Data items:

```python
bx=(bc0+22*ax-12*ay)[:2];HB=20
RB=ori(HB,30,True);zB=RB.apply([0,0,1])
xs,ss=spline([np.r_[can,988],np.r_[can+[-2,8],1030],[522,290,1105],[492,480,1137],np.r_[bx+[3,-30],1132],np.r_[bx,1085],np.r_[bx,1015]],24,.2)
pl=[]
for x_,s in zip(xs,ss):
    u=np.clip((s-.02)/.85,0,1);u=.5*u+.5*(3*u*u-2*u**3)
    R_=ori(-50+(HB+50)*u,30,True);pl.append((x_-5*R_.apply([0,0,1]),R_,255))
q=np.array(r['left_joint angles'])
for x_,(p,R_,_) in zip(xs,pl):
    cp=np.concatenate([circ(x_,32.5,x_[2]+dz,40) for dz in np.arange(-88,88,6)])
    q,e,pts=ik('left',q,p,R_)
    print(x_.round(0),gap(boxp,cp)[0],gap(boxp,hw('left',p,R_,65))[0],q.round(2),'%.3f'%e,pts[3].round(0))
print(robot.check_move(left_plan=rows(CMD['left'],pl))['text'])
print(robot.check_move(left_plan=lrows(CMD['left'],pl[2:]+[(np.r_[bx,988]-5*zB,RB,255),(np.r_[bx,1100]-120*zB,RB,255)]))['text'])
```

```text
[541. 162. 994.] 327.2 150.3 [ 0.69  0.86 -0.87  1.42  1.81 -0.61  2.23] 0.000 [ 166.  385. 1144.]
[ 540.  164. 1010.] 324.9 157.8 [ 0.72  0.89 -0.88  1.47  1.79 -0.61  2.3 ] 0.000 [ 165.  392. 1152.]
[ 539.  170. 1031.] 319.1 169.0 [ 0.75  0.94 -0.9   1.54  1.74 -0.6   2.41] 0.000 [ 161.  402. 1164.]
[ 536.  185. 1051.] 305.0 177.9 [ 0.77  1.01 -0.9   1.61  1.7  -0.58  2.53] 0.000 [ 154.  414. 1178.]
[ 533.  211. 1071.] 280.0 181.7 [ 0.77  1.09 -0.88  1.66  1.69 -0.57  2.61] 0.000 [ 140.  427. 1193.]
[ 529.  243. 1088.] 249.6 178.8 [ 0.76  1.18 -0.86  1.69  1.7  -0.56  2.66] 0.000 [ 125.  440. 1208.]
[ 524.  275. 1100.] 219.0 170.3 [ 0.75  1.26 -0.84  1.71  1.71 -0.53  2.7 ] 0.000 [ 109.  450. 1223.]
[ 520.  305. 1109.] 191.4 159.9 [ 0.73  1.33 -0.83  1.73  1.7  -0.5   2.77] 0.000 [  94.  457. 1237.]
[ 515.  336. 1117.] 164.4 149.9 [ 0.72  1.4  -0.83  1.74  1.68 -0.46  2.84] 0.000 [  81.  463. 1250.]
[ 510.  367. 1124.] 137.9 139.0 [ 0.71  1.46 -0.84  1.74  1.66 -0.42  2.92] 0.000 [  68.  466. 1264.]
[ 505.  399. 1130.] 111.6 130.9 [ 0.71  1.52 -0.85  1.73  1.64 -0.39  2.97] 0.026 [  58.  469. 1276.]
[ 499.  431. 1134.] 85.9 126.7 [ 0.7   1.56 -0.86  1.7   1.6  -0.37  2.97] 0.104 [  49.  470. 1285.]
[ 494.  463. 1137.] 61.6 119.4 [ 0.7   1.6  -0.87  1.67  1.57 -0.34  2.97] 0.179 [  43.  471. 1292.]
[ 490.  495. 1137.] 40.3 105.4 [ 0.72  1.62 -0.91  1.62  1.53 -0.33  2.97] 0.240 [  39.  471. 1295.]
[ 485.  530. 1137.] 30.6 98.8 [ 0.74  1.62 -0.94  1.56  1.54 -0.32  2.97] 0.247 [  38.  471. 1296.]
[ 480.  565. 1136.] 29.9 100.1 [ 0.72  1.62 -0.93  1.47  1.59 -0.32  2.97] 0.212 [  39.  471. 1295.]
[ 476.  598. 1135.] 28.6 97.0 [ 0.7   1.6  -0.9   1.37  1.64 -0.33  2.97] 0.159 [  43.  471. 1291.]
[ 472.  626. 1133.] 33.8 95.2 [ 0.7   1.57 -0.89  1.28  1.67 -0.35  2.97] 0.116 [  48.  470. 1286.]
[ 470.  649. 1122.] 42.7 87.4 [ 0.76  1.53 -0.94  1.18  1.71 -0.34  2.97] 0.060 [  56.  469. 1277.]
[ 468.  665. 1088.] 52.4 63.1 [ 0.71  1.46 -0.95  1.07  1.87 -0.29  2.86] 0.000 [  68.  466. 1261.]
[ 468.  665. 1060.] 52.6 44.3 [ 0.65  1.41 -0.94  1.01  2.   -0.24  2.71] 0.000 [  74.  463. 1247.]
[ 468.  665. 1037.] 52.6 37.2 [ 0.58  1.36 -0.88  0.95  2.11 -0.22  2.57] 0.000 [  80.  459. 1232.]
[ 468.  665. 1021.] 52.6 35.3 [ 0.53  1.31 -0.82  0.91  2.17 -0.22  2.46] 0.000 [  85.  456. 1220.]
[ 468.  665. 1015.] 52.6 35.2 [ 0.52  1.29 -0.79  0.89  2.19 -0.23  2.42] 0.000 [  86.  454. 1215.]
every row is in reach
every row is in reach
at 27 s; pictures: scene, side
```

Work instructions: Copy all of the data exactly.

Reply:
```python
bx=(bc0+22*ax-12*ay)[:2];HB=20
RB=ori(HB,30,True);zB=RB.apply([0,0,1])
xs,ss=spline([np.r_[can,988],np.r_[can+[-2,8],1030],[522,290,1105],[492,480,1137],np.r_[bx+[3,-30],1132],np.r_[bx,1085],np.r_[bx,1015]],24,.2)
pl=[]
for x_,s in zip(xs,ss):
    u=np.clip((s-.02)/.85,0,1);u=.5*u+.5*(3*u*u-2*u**3)
    R_=ori(-50+(HB+50)*u,30,True);pl.append((x_-5*R_.apply([0,0,1]),R_,255))
q=np.array(r['left_joint angles'])
for x_,(p,R_,_) in zip(xs,pl):
    cp=np.concatenate([circ(x_,32.5,x_[2]+dz,40) for dz in np.arange(-88,88,6)])
    q,e,pts=ik('left',q,p,R_)
    print(x_.round(0),gap(boxp,cp)[0],gap(boxp,hw('left',p,R_,65))[0],q.round(2),'%.3f'%e,pts[3].round(0))
print(robot.check_move(left_plan=rows(CMD['left'],pl))['text'])
print(robot.check_move(left_plan=lrows(CMD['left'],pl[2:]+[(np.r_[bx,988]-5*zB,RB,255),(np.r_[bx,1100]-120*zB,RB,255)]))['text'])
```

```text
[541. 162. 994.] 327.2 150.3 [ 0.69  0.86 -0.87  1.42  1.81 -0.61  2.23] 0.000 [ 166.  385. 1144.]
[ 540.  164. 1010.] 324.9 157.8 [ 0.72  0.89 -0.88  1.47  1.79 -0.61  2.3 ] 0.000 [ 165.  392. 1152.]
[ 539.  170. 1031.] 319.1 169.0 [ 0.75  0.94 -0.9   1.54  1.74 -0.6   2.41] 0.000 [ 161.  402. 1164.]
[ 536.  185. 1051.] 305.0 177.9 [ 0.77  1.01 -0.9   1.61  1.7  -0.58  2.53] 0.000 [ 154.  414. 1178.]
[ 533.  211. 1071.] 280.0 181.7 [ 0.77  1.09 -0.88  1.66  1.69 -0.57  2.61] 0.000 [ 140.  427. 1193.]
[ 529.  243. 1088.] 249.6 178.8 [ 0.76  1.18 -0.86  1.69  1.7  -0.56  2.66] 0.000 [ 125.  440. 1208.]
[ 524.  275. 1100.] 219.0 170.3 [ 0.75  1.26 -0.84  1.71  1.71 -0.53  2.7 ] 0.000 [ 109.  450. 1223.]
[ 520.  305. 1109.] 191.4 159.9 [ 0.73  1.33 -0.83  1.73  1.7  -0.5   2.77] 0.000 [  94.  457. 1237.]
[ 515.  336. 1117.] 164.4 149.9 [ 0.72  1.4  -0.83  1.74  1.68 -0.46  2.84] 0.000 [  81.  463. 1250.]
[ 510.  367. 1124.] 137.9 139.0 [ 0.71  1.46 -0.84  1.74  1.66 -0.42  2.92] 0.000 [  68.  466. 1264.]
[ 505.  399. 1130.] 111.6 130.9 [ 0.71  1.52 -0.85  1.73  1.64 -0.39  2.97] 0.026 [  58.  469. 1276.]
[ 499.  431. 1134.] 85.9 126.7 [ 0.7   1.56 -0.86  1.7   1.6  -0.37  2.97] 0.104 [  49.  470. 1285.]
[ 494.  463. 1137.] 61.6 119.4 [ 0.7   1.6  -0.87  1.67  1.57 -0.34  2.97] 0.179 [  43.  471. 1292.]
[ 490.  495. 1137.] 40.3 105.4 [ 0.72  1.62 -0.91  1.62  1.53 -0.33  2.97] 0.240 [  39.  471. 1295.]
[ 485.  530. 1137.] 30.6 98.8 [ 0.74  1.62 -0.94  1.56  1.54 -0.32  2.97] 0.247 [  38.  471. 1296.]
[ 480.  565. 1136.] 29.9 100.1 [ 0.72  1.62 -0.93  1.47  1.59 -0.32  2.97] 0.212 [  39.  471. 1295.]
[ 476.  598. 1135.] 28.6 97.0 [ 0.7   1.6  -0.9   1.37  1.64 -0.33  2.97] 0.159 [  43.  471. 1291.]
[ 472.  626. 1133.] 33.8 95.2 [ 0.7   1.57 -0.89  1.28  1.67 -0.35  2.97] 0.116 [  48.  470. 1286.]
[ 470.  649. 1122.] 42.7 87.4 [ 0.76  1.53 -0.94  1.18  1.71 -0.34  2.97] 0.060 [  56.  469. 1277.]
[ 468.  665. 1088.] 52.4 63.1 [ 0.71  1.46 -0.95  1.07  1.87 -0.29  2.86] 0.000 [  68.  466. 1261.]
[ 468.  665. 1060.] 52.6 44.3 [ 0.65  1.41 -0.94  1.01  2.   -0.24  2.71] 0.000 [  74.  463. 1247.]
[ 468.  665. 1037.] 52.6 37.2 [ 0.58  1.36 -0.88  0.95  2.11 -0.22  2.57] 0.000 [  80.  459. 1232.]
[ 468.  665. 1021.] 52.6 35.3 [ 0.53  1.31 -0.82  0.91  2.17 -0.22  2.46] 0.000 [  85.  456. 1220.]
[ 468.  665. 1015.] 52.6 35.2 [ 0.52  1.29 -0.79  0.89  2.19 -0.23  2.42] 0.000 [  86.  454. 1215.]
every row is in reach
every row is in reach
at 27 s; pictures: scene, side
```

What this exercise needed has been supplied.